Probing dominant flow paths in enhanced geothermal systems with a genetic algorithm inversion model

Dominant flow path has been proven to be the main reason causing the short-circuit effect which rapidly declines production temperature in the short term and worsens electricity production. Therefore, a key solution to avoid failure is to clearly explore fractured reservoir information. Here, we proposed a genetic algorithm inversion model combined with a path planning algorithm (cubic Bezier curves) to probe dominant flow paths in fractured reservoirs. The Bezier curve, generate complex curves by a few control points, is embedded into the thermal-hydrologic (TH) model as dominant flow paths.
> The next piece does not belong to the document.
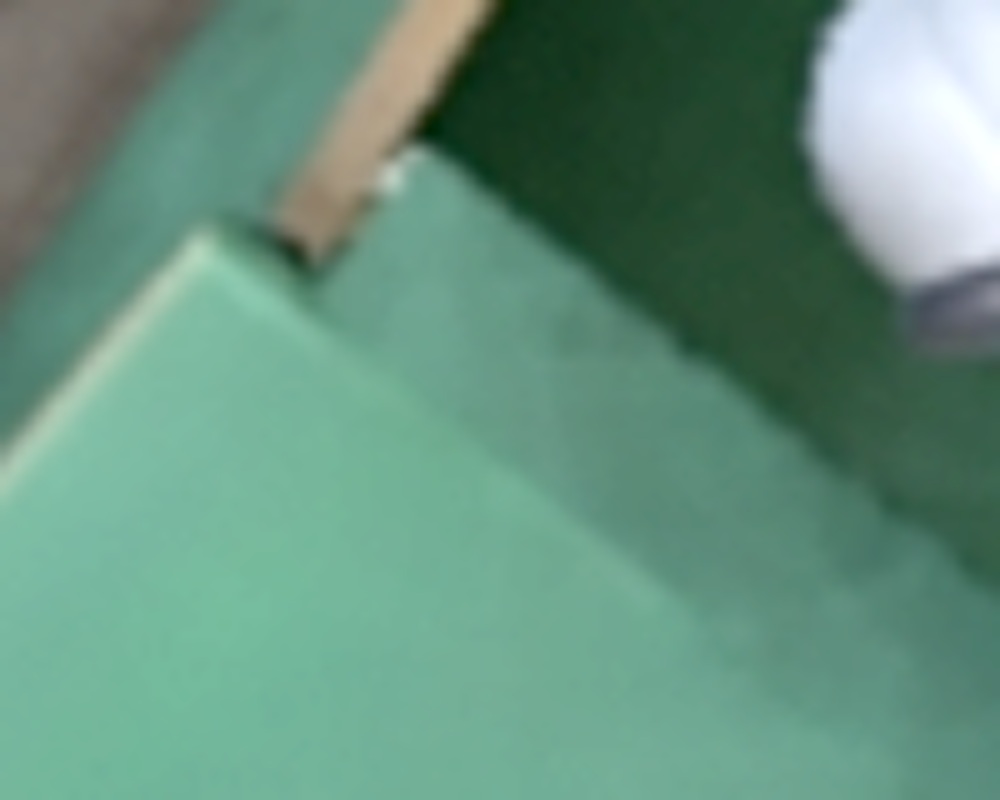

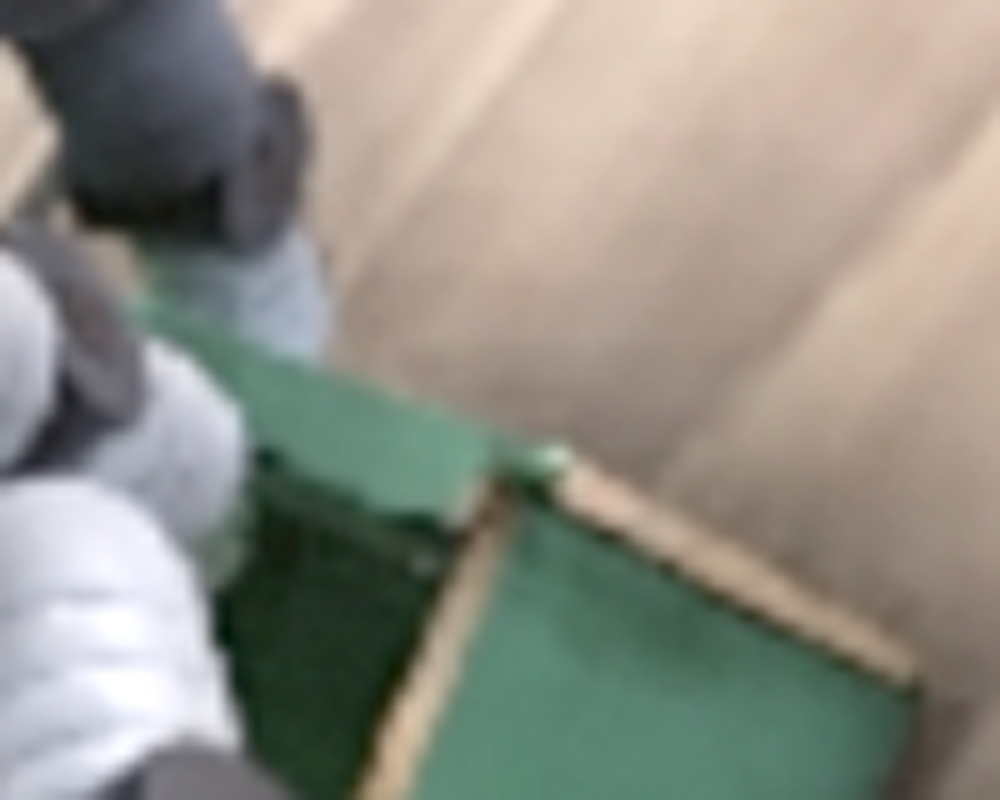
The TH model is embedded into the genetic algorithm as a fitness function to obtain the temperature differentials under different dominant flow paths. The genetic algorithm optimizes and iterates the control points by fitness value. It was discussed the feasibility of genetic algorithm inversion model in various dominant flow fractures (shape, uneven distribution, width, discontinuity distribution, and multiple branching distribution). Results show that the genetic algorithm inversion model has high inversion precision (β≥82%) when the single dominant flow path is smooth distribution. The width, unevenness, and multiple branching of dominant flow fractures do not affect the inversion results in dominant flow path. In addition, the genetic algorithm inversion model still obtains a part of dominant flow path (β≥38%) when the dominant flow fracture is a discontinuity distribution.